My wife and I eat dinner on our front porch at twilight during the summer. For nearly a year, in order to provoke/promote discussion, I’ve displayed this 36’’ x 40” (photo-truncated) painting on the porch railing, which is about six feet from the sidewalk.
But perhaps because the vaunted shots have fallen flat on their faces, no one wants to engage me on this topic. I knew from Day 1 that, since the virus has a clearly identifiable and limited risk pattern, universal, experimental jabs made no sense. I want to understand why people supported—and why some still support—the shots. I also intend to remind people that they rashly blamed the unvaxxed for selfishly killing Grandma, and stridently demanded that tens of millions, like me, who declined to inject, lose our livelihoods and access to public places, etc. Before that, these same people had foolishly demanded that society be locked down, masked up and widely, repeatedly tested, using a very unreliable method.
Good going, y’all. You really crushed the virus. Not.

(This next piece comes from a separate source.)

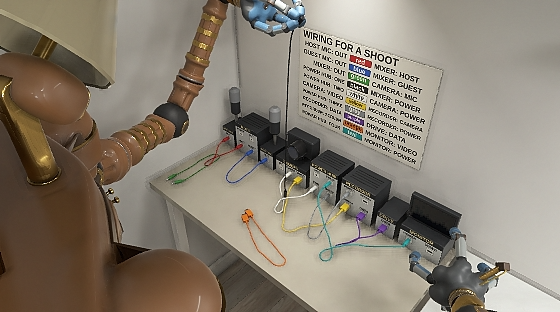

Last week, someone—with a law degree—whom I know and who lives a few blocks away, walked by as Ellen and I chatted after dinner. She saw this artwork and said, “I didn’t know you were a painter.”
I said, “Yes, it’s my anti-vaxx message. The shots don’t work.”
I could tell she didn’t share my view. She said, “Well, I guess that’s true to some extent.”
I calmly responded, “It’s fully true. Not only have the shots failed, they’re also injuring and killing many people.”
She changed the subject to how the summer was going and soon departed.
Why does the denial regarding the shots’ failure run so deep?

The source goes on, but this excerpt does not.